夏出かけたといえば映画館に久々に行ったこと、公園で水遊びをしたこと、水族館にイルカを見に行ったことぐらいか。前に水族館前に行った時より子どもがとても喜んでくれて嬉しかった。ちょうど出かけた時期は南海トラフ臨時情報が発令中で、いつもは気にしてなかったのに避難経路ガン見してた。防災グッズ一式が入ったリュック(9㌔)もふたつ車に積んでた。いざ災害が来たら取りに行けないけど、無いよりはマシかと思って。いつもは海から遠い場所に住んでるけど、この国に安全と言い切れる場所は無いんだと改めて思い知らされた。
「ねぇどこにあるのそんな場所がこの世界に」の一節が何度も響く1週間だった。
出掛けることに抵抗が減ったといえばライブハウスに行くこともそうだ。若いときは周りの友達同士の多く見える感じがどうも苦手で、ひとりで赴くと疎外感を覚えていたような。歳を取ると恥ずかしさも自然と消えた。あと周りは自分が思っているほど僕のことを認識していないことにも慣れた。僕はライブがなければ生きていけないというタイプの人間ではない。ここ数年間は家で閉じこもることで生活を維持しなきゃいけなかったし、見たいものを多数逃しても特に思うことはない、と言い聞かせていた。しかしここ数ヶ月の短期間で、長年聴いてきた俺の憧れたちの鮮烈な生き様を見せられて心に傷を負いそうなぐらいだ。僕じゃなくて彼らの生、実在をこの目で見た。見終わった後は長生きしろよ、長生きしようぜの気持ちに。「また生きて会おうぜ!」と叫んだ山田将司のカッコよさは言い表すことができない。さよならポエジーのライブのことは年末にでもまた書きたい。メモリアルな公演では無かったのだが、僕にとっての大事な記憶のひとつになった。ペトロールズの3人は下界に遊びに来た仙人たちのようで、佐々木亮介は映画の中の人物かのようだった。ワイヤレスイヤホンをライブハウスで落としてthe dadadadysの終演後探したのは情けなかったな…「ROSSOMAN」を半泣きで眺めた記憶は今も鮮明。小池貞利にもやっと会えたな、長かった。

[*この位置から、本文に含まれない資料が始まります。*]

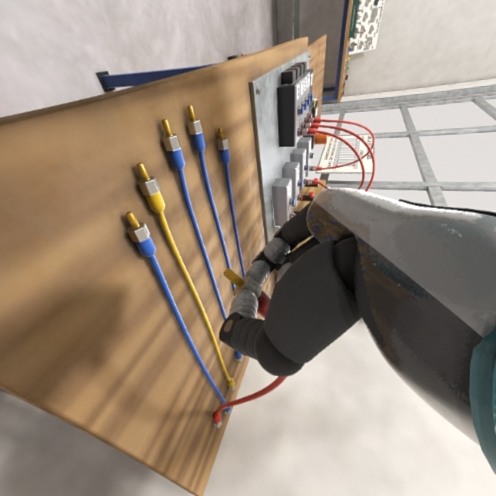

カネコアヤノ、ペトロールズを見に行こうとしていた日に山田亮一の逮捕の報道を目にした。山田が逮捕されても曲そのものは何も色褪せることはなかった。彼の甘えも失敗も創作もすべてが生き様なんじゃないだろうか。自分にとっての山田亮一とはバズマザーズ全作とWorld's System Kitchen、RE DISTORTIONだったことも大きかったのかもしれない。アパルトの中の恋人たちと17才って配信出たのが2020年だったので、動画サイトにアップロードされた曲を何度も聴くこともしなければCD貸してくれる友達もいないリスナーはREGRESSIVE ROCK聴く術がなかった。上記2曲への思い入れは薄いかもしれない。PK shampooも大好きなのでサイキックフェスに埋めきれない穴を作ってしまったときはゲンナリしてしまったけど、今でこそ言えるが捕まったのがあの時でよかったんじゃないか。サイキックが大成功した後に暗い影を落とした別の世界を想像したときの方が悲しくなった。
仮に「山田がユンボに乗ってライブハウスの壁を破壊しながら登場し現行犯逮捕された」だったら謝罪はするべきだと思う。ライブハウスにいたお客さんは間違いなくトラウマものだろうし今後安心してライブを観ることはできないだろうからせめて謝るべきだ。しかし今回の件、罪は犯したけど山田亮一に直接迷惑をかけられた覚えはどこの客にもないはずで、僕としても勝手に好きになって勝手にガッカリしているだけだ。誠意ある謝罪は文章より行脚しかない。他バンドのファンを見習って「次は〇〇と〇〇の再現ツアーもやろうか」ってスタンスで待ちたい。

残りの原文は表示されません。